Hace algunos años, no muchos, compré una pequeña partida de azulejos artesanales mexicanos de Puebla que, por cierto, son mejores y más baratos que los españoles. El pago fue un Calvario: en mi banco madrileño habitual, propiedad del Santander, desconocían la existencia del banco mexicano (BITAL) a donde debía remitir el dinero y que —para mayor ridículo— también pertenecía a la entidad cántabra. Por ende, la transacción hubo de hacerse a través de Nueva York, con lo cual, amén de pagar comisión a un banco yanqui, aquella mínima operación comercial entre España y México estaba controlada por Estados Unidos. Como tantas otras. La guinda final la pusieron en Barajas con el arancel aduanero, que costó el doble que los azulejos mismos.

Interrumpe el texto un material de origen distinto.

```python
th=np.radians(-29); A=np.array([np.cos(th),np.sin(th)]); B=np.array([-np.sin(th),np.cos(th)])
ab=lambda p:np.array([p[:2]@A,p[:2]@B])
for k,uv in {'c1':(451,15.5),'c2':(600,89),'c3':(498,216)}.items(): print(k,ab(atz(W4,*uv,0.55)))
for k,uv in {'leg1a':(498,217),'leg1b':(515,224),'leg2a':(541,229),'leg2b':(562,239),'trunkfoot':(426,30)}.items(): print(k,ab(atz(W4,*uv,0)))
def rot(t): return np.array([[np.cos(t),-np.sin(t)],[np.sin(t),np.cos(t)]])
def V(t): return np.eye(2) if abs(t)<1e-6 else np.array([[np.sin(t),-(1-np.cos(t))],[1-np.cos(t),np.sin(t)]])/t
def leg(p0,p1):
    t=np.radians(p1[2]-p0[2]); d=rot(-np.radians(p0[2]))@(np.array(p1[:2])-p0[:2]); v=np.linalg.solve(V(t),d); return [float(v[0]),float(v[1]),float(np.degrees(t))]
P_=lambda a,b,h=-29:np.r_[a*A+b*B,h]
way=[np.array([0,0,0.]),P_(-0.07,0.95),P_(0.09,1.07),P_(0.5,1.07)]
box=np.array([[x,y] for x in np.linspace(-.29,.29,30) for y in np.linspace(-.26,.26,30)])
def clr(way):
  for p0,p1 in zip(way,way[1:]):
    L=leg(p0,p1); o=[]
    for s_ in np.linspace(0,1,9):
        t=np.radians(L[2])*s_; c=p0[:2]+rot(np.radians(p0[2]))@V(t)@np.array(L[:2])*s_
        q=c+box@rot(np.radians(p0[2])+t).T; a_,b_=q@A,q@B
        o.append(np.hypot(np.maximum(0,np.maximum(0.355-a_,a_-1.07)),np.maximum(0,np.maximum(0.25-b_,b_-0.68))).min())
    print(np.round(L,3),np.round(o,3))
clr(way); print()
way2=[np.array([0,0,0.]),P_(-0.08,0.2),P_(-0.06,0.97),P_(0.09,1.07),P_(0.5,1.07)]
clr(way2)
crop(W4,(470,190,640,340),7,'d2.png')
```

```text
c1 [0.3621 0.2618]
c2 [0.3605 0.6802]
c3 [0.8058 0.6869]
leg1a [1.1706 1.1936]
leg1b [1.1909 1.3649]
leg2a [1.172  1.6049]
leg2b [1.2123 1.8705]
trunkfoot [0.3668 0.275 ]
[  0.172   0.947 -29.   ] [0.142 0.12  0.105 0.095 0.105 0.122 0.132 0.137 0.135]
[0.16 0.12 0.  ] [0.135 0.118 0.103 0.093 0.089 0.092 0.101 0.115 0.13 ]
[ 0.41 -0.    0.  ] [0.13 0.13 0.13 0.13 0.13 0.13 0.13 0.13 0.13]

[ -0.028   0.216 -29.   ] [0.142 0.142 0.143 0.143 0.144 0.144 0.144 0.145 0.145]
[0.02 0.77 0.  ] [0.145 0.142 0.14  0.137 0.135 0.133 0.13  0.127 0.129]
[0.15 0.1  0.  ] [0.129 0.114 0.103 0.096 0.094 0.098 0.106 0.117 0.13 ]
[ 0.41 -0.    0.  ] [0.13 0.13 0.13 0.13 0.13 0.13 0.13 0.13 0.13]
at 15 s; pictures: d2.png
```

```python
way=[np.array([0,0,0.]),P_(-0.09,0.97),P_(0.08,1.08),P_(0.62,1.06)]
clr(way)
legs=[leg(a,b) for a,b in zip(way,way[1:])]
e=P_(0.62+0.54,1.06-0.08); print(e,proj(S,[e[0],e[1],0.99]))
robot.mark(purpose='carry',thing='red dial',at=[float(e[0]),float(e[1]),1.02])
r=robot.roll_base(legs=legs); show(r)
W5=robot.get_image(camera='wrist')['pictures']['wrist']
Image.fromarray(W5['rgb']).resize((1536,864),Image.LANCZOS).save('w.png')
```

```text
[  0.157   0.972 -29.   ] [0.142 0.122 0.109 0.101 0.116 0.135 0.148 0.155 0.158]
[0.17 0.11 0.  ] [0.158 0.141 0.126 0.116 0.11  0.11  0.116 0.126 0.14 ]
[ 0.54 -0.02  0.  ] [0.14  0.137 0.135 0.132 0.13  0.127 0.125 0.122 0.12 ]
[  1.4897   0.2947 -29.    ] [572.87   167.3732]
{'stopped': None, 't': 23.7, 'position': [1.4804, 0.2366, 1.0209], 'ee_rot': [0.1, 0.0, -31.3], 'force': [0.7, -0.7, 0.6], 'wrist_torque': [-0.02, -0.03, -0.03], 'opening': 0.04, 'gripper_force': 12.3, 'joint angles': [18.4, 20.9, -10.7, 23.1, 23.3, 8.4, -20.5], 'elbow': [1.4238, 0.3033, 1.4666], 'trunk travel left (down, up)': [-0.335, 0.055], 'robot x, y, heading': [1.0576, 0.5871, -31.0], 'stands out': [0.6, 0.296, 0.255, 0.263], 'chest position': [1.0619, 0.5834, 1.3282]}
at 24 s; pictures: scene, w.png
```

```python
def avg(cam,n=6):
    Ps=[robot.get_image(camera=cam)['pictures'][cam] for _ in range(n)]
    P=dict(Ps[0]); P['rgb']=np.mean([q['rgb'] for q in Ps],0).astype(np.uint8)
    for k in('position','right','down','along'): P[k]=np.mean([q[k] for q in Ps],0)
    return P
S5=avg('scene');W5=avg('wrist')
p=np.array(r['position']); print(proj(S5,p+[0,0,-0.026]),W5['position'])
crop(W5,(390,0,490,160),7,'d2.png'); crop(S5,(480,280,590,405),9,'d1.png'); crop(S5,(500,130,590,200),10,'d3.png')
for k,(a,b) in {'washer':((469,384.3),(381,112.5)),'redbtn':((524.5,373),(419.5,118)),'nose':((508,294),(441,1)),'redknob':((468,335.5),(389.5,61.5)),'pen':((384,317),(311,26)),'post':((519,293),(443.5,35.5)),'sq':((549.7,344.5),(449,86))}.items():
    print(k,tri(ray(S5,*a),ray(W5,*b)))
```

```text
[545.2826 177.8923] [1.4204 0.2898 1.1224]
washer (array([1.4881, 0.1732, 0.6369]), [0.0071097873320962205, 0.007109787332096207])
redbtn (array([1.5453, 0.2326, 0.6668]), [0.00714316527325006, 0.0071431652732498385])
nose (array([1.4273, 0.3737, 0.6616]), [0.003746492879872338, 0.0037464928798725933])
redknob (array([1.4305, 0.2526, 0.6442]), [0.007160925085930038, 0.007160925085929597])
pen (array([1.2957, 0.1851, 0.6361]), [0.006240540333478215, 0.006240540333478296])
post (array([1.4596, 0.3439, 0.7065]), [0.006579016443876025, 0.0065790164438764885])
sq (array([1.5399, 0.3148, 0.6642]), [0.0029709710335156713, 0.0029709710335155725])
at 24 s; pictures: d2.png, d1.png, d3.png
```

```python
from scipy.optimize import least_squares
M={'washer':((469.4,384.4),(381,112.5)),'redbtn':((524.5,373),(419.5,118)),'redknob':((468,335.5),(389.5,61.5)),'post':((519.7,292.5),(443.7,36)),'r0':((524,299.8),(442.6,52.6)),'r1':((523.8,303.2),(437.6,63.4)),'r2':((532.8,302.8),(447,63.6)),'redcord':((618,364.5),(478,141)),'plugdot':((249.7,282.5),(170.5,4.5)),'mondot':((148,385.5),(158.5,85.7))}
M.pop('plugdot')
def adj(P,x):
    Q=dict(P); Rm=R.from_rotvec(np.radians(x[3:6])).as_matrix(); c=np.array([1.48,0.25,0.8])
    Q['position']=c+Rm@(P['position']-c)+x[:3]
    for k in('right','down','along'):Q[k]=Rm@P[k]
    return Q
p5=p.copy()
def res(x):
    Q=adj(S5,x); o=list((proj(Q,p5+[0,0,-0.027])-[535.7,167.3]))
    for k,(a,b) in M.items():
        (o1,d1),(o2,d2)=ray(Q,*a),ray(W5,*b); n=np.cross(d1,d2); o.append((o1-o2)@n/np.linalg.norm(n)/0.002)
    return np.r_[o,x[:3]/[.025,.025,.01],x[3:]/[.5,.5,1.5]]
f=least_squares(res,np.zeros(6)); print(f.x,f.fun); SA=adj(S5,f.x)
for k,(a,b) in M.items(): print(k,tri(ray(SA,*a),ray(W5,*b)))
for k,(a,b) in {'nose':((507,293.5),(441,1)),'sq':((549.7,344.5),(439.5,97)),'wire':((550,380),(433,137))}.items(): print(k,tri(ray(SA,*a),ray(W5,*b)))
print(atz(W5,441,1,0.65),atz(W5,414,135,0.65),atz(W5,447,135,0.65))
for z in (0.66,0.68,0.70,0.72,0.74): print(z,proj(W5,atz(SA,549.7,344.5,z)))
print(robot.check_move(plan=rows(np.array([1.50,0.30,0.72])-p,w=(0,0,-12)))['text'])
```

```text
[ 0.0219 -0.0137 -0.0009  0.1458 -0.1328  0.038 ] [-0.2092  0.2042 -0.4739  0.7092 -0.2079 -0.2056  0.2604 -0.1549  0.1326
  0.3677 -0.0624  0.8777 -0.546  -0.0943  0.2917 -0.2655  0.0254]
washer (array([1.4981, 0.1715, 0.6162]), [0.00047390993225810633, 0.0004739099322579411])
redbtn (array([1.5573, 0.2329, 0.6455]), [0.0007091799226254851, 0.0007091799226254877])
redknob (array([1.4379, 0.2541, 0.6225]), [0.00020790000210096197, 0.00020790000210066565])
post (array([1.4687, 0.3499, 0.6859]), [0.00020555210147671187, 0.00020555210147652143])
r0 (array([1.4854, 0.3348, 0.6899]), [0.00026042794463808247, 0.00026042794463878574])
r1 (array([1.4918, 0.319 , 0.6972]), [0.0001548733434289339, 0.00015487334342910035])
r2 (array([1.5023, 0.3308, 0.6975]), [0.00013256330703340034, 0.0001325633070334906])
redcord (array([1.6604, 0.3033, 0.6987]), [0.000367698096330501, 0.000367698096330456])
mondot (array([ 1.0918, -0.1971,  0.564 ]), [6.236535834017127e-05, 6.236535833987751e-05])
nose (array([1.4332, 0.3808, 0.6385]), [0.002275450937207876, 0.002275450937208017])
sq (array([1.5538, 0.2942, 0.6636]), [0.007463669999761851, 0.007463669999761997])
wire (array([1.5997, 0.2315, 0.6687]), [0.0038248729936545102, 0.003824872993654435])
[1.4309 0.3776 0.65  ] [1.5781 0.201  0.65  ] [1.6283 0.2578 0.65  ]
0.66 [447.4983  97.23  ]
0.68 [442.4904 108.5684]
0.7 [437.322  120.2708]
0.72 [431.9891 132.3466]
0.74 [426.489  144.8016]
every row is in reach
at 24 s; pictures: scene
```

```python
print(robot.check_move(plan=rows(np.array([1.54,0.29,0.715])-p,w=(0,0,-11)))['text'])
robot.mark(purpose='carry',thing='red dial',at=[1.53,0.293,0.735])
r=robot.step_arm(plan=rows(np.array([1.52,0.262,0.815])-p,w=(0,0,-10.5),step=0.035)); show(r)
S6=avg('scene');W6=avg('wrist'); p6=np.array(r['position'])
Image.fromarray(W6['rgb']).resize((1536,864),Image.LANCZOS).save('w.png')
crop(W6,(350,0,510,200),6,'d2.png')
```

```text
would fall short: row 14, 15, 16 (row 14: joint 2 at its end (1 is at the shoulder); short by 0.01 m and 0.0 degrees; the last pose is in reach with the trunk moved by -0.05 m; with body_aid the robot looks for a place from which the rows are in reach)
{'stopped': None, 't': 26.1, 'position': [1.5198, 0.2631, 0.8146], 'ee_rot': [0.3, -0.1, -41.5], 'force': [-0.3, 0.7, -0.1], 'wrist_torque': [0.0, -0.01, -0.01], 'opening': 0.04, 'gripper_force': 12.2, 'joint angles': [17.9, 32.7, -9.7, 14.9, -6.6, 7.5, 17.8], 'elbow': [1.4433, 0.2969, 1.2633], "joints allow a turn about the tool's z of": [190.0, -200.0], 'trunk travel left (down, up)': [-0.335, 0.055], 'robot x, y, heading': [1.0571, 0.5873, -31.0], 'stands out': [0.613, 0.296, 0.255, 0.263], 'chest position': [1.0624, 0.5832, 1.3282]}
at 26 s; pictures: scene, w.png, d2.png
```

Pido disculpas a los lectores por referir una anécdota personal, pero creo que, pese a su microscópica trascendencia, expresa bien la realidad en las relaciones entre España e Iberoamérica, en el plano de la vida cotidiana, el que vivimos los ciudadanos y fomenta —o no— los contactos verdaderos (los de las personas) entre las dos orillas del Atlántico. Mañana toca conmemorar de nuevo el Descubrimiento y eso está muy bien. Y si la retórica hueca de uno y otro lado no desvirtuara la efeméride estaría mucho mejor: mientras en España se exhibe una palabrería hace tiempo gastada, en diversos puntos del continente americano, en vez de festejar, utilizan la fecha para generalizar la bronca antiespañola en la medida que pueden.

Los hechos, en la calle y hasta en la política concreta de los gobiernos, marchan por derroteros muy distintos de las declaraciones oficiales: cuando ocurrió la crisis del fletán entre Canadá y España, todos los países anglosajones —aun sin saber ni importarles qué cosa era ese pez— se pusieron de parte de nuestros oponentes y… los hispanos involucrados en el asunto, también, caso de Cuba, donde tanto nos quieren (y lo digo sin sorna); más grave es la dificultad para extraditar terroristas desde México, o el amparo y refugio que reciben en otros lugares (Venezuela, Uruguay, Chile, Argentina, la misma Cuba, etcétera) agarrándose a cualquier argucia leguleya, lo cual prueba la falta de voluntad favorable hacia España y sus problemas; también los descuelgues de presidentes de las Cumbres Iberoamericanas demuestran el desinterés que, a la larga, la iniciativa ha provocado por escasa sustancia concreta y práctica.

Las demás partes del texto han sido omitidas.